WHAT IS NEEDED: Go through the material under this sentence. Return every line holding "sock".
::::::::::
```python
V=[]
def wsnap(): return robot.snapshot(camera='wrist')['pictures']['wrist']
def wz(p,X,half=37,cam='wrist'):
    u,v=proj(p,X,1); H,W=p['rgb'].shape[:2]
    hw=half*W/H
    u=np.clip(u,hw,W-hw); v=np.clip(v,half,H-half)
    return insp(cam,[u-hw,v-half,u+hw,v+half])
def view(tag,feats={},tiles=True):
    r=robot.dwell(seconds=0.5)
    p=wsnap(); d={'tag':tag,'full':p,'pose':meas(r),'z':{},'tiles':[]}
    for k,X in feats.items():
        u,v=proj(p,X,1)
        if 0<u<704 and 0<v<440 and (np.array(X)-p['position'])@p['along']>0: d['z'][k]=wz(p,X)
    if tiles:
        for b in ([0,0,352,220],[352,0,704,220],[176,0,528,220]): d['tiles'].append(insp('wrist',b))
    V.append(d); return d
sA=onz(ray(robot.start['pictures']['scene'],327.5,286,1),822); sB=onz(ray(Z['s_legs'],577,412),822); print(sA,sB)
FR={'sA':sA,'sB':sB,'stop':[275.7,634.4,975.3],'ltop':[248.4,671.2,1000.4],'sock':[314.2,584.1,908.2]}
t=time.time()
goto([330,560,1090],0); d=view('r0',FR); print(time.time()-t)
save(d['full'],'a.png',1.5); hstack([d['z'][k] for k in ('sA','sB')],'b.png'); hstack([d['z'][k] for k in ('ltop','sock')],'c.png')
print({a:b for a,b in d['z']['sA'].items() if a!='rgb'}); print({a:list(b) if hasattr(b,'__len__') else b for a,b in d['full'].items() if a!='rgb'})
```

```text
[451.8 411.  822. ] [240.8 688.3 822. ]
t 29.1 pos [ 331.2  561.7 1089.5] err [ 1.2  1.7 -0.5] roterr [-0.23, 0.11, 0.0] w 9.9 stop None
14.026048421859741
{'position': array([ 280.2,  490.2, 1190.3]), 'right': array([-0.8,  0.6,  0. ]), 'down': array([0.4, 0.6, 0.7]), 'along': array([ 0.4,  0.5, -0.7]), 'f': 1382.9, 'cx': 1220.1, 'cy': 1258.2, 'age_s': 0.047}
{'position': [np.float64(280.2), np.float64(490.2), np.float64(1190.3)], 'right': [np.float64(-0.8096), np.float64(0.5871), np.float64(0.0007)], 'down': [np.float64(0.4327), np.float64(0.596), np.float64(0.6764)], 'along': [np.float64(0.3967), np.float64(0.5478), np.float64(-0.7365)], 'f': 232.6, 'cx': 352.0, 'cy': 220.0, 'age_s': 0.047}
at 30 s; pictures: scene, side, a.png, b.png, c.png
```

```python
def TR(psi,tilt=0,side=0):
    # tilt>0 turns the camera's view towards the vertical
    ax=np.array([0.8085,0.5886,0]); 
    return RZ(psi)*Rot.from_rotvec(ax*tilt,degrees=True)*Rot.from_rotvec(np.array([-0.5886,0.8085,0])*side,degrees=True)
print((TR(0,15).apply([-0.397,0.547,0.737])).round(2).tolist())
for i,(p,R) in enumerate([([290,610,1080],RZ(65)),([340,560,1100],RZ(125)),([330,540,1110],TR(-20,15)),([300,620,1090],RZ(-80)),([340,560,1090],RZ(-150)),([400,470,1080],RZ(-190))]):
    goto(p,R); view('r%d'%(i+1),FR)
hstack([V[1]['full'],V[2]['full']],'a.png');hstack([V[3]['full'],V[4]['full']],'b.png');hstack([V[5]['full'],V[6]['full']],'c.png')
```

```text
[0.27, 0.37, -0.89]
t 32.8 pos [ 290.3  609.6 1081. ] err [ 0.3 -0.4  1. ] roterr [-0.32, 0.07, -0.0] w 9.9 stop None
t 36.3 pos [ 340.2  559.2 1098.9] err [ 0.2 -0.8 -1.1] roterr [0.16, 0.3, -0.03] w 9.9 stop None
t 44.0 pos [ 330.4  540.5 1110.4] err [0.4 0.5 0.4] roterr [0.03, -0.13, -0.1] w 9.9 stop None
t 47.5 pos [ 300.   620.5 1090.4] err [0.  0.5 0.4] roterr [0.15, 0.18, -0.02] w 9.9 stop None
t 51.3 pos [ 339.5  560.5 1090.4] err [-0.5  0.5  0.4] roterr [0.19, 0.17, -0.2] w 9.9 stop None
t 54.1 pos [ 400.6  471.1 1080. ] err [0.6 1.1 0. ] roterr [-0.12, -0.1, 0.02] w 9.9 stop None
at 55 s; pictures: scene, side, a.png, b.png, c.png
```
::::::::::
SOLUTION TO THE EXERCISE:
FR={'sA':sA,'sB':sB,'stop':[275.7,634.4,975.3],'ltop':[248.4,671.2,1000.4],'sock':[314.2,584.1,908.2]}
save(d['full'],'a.png',1.5); hstack([d['z'][k] for k in ('sA','sB')],'b.png'); hstack([d['z'][k] for k in ('ltop','sock')],'c.png')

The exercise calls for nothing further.